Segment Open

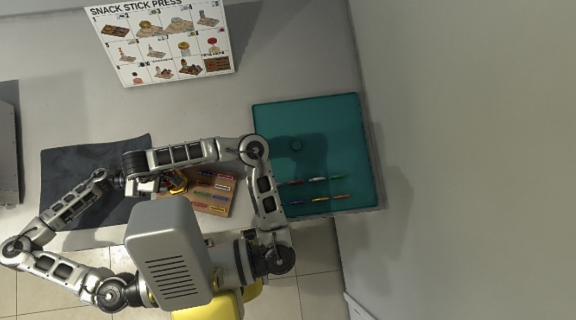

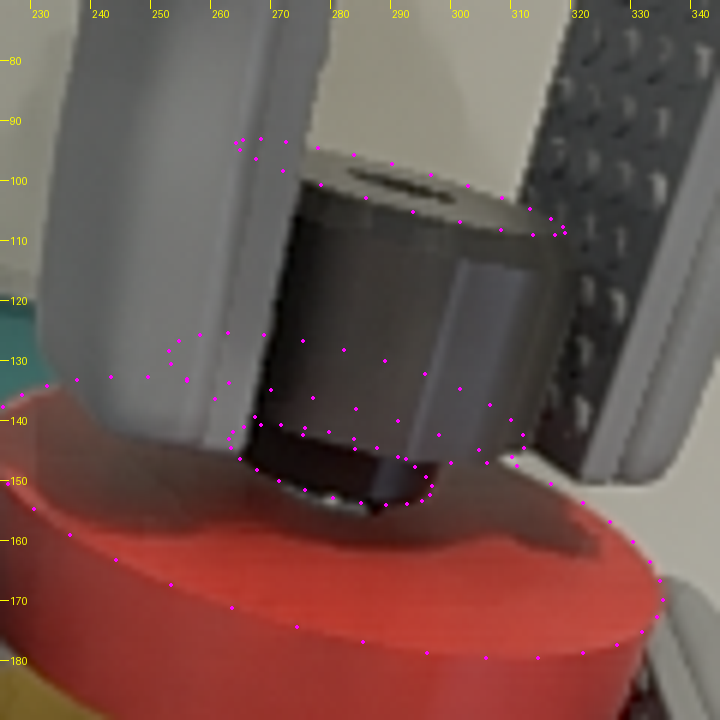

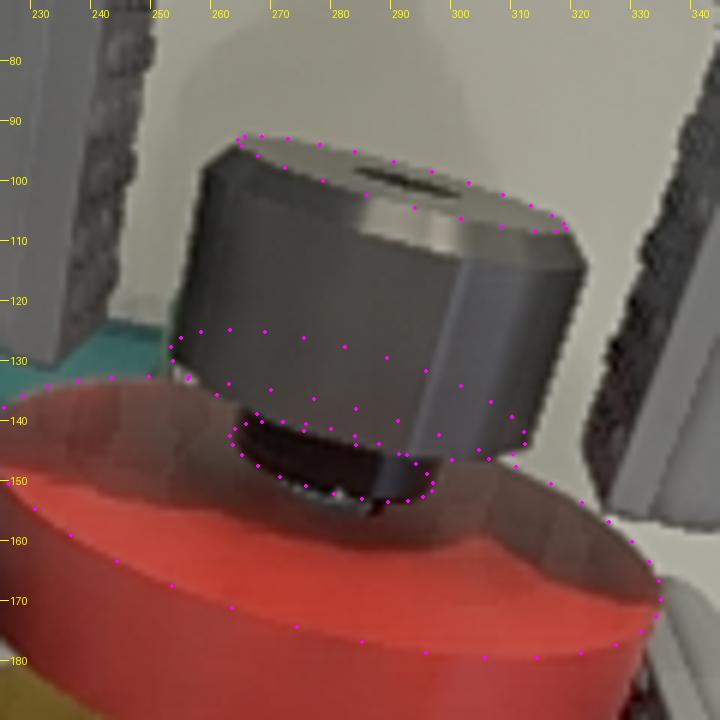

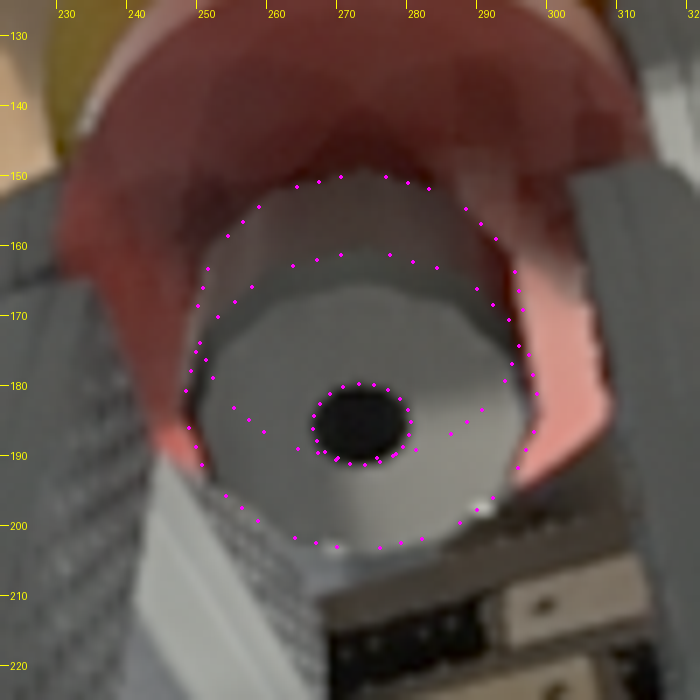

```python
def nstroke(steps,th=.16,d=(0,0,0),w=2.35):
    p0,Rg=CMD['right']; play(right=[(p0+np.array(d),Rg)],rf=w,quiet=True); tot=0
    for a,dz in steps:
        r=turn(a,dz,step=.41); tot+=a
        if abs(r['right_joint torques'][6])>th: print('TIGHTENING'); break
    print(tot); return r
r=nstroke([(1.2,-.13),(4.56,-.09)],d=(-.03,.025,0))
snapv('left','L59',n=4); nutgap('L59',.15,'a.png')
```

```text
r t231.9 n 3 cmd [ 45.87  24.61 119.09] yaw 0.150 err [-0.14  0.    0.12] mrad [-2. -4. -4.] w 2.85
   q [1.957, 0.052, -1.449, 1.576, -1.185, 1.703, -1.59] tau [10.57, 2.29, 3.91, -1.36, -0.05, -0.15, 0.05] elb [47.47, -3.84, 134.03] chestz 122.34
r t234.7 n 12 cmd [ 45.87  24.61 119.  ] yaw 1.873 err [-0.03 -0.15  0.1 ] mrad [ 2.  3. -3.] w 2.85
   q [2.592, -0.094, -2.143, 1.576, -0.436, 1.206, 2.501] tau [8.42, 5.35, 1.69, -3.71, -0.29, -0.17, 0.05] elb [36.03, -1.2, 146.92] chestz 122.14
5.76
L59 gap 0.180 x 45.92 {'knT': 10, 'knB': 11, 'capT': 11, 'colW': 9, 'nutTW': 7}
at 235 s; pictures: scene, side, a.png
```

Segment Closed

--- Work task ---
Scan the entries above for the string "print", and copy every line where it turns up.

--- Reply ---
        if abs(r['right_joint torques'][6])>th: print('TIGHTENING'); break
    print(tot); return r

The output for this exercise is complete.